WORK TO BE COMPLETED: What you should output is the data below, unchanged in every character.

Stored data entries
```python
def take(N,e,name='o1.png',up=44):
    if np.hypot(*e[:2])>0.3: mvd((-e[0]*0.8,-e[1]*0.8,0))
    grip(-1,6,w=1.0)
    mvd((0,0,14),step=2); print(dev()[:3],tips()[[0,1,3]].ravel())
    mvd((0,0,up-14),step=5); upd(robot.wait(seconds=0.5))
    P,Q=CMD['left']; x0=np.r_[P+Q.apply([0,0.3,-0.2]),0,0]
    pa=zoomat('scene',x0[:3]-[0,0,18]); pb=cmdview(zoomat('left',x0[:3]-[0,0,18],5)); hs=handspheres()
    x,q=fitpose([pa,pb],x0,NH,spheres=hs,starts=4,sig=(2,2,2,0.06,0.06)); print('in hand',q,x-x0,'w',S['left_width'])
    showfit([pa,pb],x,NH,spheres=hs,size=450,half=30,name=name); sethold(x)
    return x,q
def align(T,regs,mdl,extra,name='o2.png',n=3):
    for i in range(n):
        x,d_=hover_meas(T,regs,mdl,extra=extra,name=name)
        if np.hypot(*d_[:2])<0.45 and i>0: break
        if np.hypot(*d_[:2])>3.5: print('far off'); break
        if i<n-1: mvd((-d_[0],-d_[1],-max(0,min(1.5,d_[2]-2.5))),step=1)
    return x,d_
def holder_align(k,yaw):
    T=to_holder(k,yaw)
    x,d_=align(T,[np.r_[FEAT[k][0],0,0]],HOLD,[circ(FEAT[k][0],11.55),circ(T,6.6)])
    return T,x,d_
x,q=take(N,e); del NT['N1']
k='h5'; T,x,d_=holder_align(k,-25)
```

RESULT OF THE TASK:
```python
def take(N,e,name='o1.png',up=44):
    if np.hypot(*e[:2])>0.3: mvd((-e[0]*0.8,-e[1]*0.8,0))
    grip(-1,6,w=1.0)
    mvd((0,0,14),step=2); print(dev()[:3],tips()[[0,1,3]].ravel())
    mvd((0,0,up-14),step=5); upd(robot.wait(seconds=0.5))
    P,Q=CMD['left']; x0=np.r_[P+Q.apply([0,0.3,-0.2]),0,0]
    pa=zoomat('scene',x0[:3]-[0,0,18]); pb=cmdview(zoomat('left',x0[:3]-[0,0,18],5)); hs=handspheres()
    x,q=fitpose([pa,pb],x0,NH,spheres=hs,starts=4,sig=(2,2,2,0.06,0.06)); print('in hand',q,x-x0,'w',S['left_width'])
    showfit([pa,pb],x,NH,spheres=hs,size=450,half=30,name=name); sethold(x)
    return x,q
def align(T,regs,mdl,extra,name='o2.png',n=3):
    for i in range(n):
        x,d_=hover_meas(T,regs,mdl,extra=extra,name=name)
        if np.hypot(*d_[:2])<0.45 and i>0: break
        if np.hypot(*d_[:2])>3.5: print('far off'); break
        if i<n-1: mvd((-d_[0],-d_[1],-max(0,min(1.5,d_[2]-2.5))),step=1)
    return x,d_
def holder_align(k,yaw):
    T=to_holder(k,yaw)
    x,d_=align(T,[np.r_[FEAT[k][0],0,0]],HOLD,[circ(FEAT[k][0],11.55),circ(T,6.6)])
    return T,x,d_
x,q=take(N,e); del NT['N1']
k='h5'; T,x,d_=holder_align(k,-25)
```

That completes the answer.